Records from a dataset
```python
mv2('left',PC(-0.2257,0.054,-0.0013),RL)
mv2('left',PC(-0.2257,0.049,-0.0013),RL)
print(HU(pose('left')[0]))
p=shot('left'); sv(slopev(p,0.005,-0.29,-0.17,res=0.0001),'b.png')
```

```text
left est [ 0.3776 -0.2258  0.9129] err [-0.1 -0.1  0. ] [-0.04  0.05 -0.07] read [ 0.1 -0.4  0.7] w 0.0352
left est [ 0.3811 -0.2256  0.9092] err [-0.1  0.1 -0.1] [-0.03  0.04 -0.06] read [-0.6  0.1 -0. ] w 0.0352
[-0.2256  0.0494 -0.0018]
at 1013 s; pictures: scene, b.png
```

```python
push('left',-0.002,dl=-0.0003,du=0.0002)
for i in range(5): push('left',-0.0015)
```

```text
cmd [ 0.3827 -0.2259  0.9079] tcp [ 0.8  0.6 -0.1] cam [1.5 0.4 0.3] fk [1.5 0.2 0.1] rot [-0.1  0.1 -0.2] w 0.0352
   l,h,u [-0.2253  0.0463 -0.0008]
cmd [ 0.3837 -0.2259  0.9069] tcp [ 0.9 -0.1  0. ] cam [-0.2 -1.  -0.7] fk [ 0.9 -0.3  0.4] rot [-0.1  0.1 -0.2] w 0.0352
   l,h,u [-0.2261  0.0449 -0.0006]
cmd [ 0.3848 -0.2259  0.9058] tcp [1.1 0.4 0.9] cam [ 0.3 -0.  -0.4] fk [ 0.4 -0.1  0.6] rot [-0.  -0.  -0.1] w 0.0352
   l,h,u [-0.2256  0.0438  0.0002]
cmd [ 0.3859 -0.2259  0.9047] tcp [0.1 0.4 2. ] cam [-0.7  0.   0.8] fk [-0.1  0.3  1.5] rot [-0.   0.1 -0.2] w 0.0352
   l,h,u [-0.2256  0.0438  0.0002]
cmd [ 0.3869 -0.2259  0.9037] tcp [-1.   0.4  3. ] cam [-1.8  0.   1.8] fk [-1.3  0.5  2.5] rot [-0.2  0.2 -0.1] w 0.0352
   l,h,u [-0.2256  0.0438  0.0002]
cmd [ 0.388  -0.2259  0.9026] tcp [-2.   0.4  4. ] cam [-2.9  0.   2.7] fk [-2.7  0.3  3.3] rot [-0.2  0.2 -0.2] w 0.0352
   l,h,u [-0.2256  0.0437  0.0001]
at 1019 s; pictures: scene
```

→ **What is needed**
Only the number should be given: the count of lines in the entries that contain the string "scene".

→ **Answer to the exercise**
2